Currently, Yamo produces yam-based ice cream in chocolate, paçoca (Brazilian candy originally made out of ground peanuts, cassava flour, sugar and salt), berries, açaí with banana, passion fruit, coconut and avocado flavors. All the ingredients come from Yamo’s own farm in Uberlândia, a city of 800,000 inhabitants in the country side of Minas Gerais.

READ ALSO: Brazil’s Liv Up announces BRL 180 million Series D funding

To start operations, Yamo received a Series A investment of BRL 4.5 million from angel investors and family offices, led by Ricardo Rocha, CEO of Softbox |LuizaLabs, Magazine Luiza’s technology and innovation lab. 

Yamo wants to patent an algorithm capable of creating yam-based foods

“I always had a marketing inclination. Ricardo brought the technology one and started to provoke us to create an artificial intelligence, which is still under development”, says Fábio. According to him, two food engineers are working on the algorithm, which should be baptized Yana. “Our great differential is that we want to transform yam into a patented raw material”, he says.

Today, Yamo’s products are made with machines that peel the yam and extract vegetable milk from the root of the tuber. But the plan is that this artificial intelligence will be able to make yam the raw material for powdered milk and ready-made drinks as well.
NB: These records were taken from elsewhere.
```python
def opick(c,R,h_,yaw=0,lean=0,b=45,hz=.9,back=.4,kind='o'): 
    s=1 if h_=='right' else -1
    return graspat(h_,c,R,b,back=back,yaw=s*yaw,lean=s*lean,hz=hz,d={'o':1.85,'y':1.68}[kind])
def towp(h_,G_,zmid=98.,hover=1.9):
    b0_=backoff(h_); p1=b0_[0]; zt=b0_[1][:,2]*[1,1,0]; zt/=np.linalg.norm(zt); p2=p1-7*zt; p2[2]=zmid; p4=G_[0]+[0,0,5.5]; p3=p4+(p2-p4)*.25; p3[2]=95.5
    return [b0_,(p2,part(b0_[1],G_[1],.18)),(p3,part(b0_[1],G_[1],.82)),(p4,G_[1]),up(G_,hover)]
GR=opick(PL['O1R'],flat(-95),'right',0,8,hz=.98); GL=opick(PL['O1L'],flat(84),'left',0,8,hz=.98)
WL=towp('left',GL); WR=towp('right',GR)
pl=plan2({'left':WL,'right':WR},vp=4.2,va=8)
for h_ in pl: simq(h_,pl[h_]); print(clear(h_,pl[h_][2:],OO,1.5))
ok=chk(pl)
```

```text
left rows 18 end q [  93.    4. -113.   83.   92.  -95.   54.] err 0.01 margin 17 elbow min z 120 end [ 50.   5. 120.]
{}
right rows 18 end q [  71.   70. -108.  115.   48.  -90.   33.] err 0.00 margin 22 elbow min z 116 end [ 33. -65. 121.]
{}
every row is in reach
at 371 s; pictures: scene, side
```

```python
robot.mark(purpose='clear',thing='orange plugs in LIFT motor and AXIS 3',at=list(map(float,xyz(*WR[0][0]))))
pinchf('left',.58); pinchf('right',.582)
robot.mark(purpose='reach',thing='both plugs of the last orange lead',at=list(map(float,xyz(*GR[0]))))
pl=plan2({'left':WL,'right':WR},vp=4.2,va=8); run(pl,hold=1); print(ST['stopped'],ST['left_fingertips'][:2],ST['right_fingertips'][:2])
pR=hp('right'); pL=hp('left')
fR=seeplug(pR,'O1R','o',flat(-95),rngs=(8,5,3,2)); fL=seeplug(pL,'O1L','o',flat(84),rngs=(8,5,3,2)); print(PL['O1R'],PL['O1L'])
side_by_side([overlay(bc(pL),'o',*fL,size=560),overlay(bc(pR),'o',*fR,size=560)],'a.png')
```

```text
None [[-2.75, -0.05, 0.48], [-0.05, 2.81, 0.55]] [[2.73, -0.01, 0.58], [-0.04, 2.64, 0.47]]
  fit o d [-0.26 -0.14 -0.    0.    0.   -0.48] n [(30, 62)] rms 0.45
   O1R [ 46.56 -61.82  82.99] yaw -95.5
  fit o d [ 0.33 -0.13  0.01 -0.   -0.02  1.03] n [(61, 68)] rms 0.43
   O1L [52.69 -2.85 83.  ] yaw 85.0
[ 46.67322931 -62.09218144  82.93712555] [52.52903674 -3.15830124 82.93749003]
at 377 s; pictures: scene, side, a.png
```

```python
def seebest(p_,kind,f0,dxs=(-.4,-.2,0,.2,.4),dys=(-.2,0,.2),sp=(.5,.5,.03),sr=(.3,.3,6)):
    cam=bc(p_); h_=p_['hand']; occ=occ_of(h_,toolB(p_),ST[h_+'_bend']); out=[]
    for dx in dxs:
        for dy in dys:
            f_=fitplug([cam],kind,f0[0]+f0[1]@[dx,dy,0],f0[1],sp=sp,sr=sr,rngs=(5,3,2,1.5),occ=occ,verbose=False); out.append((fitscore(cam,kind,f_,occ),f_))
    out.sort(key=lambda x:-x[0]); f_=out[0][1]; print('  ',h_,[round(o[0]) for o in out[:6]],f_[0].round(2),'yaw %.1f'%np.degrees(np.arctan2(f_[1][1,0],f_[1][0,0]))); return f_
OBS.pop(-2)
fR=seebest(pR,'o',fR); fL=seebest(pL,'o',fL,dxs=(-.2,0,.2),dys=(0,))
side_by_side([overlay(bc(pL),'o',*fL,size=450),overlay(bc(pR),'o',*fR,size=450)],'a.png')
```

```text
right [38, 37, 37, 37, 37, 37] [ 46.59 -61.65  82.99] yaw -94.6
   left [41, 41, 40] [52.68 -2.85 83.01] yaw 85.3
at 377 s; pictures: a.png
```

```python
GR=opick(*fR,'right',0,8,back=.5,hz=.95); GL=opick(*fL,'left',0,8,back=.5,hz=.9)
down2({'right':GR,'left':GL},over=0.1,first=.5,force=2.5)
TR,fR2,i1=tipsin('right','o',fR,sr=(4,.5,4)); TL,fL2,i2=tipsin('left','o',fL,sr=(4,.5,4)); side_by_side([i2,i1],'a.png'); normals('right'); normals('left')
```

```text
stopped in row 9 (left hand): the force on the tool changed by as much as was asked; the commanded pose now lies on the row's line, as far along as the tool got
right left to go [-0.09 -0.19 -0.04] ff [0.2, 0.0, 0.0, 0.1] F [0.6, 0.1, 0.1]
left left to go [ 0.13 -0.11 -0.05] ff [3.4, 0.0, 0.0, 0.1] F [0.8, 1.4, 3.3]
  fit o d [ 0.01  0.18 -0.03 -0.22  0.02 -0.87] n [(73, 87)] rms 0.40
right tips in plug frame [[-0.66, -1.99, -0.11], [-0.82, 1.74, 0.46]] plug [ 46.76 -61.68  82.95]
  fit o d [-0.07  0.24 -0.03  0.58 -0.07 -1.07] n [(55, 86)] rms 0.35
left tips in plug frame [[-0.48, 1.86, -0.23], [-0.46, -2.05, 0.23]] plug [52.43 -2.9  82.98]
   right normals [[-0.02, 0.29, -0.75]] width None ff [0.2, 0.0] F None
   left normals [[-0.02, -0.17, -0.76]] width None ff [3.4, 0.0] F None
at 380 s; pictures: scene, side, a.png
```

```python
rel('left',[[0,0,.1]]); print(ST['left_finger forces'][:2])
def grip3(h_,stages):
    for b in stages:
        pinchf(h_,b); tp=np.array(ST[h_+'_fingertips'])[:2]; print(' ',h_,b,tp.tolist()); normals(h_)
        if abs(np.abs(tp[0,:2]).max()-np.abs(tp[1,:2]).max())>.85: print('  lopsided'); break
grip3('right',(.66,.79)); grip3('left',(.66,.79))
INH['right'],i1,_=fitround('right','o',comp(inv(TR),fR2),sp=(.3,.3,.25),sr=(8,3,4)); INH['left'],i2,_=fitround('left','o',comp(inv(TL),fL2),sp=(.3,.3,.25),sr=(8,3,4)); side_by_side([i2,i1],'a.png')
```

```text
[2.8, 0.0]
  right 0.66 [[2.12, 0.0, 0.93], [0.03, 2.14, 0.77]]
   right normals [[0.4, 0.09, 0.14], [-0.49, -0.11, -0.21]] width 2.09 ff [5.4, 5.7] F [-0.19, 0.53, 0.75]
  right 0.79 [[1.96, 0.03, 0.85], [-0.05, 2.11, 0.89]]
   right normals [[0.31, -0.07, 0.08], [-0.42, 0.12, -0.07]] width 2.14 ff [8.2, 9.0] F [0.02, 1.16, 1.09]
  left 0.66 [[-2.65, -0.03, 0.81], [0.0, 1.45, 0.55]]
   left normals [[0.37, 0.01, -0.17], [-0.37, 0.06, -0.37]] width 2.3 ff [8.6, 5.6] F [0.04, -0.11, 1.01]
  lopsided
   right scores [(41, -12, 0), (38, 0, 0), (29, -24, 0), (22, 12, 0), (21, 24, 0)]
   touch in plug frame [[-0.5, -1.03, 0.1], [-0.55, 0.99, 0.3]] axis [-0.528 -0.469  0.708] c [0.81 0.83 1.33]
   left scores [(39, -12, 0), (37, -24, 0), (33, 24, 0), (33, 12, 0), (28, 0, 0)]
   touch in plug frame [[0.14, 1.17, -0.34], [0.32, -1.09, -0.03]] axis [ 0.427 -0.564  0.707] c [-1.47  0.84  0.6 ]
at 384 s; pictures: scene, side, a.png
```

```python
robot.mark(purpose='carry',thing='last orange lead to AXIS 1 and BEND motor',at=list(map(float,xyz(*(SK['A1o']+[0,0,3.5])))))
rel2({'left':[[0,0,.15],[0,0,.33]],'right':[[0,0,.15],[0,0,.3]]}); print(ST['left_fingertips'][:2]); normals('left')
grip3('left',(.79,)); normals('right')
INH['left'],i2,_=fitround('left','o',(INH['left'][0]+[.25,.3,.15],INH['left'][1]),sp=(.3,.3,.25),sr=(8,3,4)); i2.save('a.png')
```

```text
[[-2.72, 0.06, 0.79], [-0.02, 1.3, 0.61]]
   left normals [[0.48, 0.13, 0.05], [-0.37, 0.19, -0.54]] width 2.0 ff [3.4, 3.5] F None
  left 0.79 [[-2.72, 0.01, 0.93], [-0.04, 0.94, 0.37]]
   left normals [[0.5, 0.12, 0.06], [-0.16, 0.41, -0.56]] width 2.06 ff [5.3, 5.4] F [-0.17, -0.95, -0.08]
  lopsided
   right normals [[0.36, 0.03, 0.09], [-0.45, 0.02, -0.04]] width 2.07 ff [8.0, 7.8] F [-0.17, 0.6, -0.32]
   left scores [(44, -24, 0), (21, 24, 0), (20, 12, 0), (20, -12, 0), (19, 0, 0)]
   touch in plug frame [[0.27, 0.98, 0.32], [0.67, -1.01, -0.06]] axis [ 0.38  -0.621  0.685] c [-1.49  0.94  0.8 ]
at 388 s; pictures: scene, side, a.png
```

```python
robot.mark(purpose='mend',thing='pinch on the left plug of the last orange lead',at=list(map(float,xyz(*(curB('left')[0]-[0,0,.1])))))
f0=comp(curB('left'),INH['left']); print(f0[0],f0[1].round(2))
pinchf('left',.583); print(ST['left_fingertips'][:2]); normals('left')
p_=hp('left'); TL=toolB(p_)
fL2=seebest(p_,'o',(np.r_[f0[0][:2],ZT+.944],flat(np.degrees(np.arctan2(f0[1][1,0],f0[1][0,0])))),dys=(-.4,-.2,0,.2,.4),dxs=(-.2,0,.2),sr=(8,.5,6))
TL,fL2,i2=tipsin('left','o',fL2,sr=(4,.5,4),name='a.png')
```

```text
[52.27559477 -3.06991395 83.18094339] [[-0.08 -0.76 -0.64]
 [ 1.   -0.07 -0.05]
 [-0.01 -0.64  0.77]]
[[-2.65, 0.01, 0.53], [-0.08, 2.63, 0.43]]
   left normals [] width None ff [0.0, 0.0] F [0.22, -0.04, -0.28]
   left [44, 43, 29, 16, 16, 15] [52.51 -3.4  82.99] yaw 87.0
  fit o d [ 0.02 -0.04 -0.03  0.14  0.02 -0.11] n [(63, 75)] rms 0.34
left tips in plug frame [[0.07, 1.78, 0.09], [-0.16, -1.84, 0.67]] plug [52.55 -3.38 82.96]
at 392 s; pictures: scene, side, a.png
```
READ ALSO: The Chilean startup that wants to change the packaging industry in Latin America

“Yam is the new tapioca. Fifteen years ago, nobody ate tapioca. Today it is one of Brazil’s most exported products. The yam is a superfood that Brazilians have not yet discovered en masse and we want to explore its nutritional benefits.”

By the end of the year, the startup seeks to reach BRL 2.5 million in sales. But Fábio believes it is possible to reach BRL 4 million. “Our team is growing exponentially in Belo Horizonte and São Paulo, and in the summer [this year] we are going to Rio de Janeiro. We want to conquer the three big capitals in the Southeast by the end of the year.”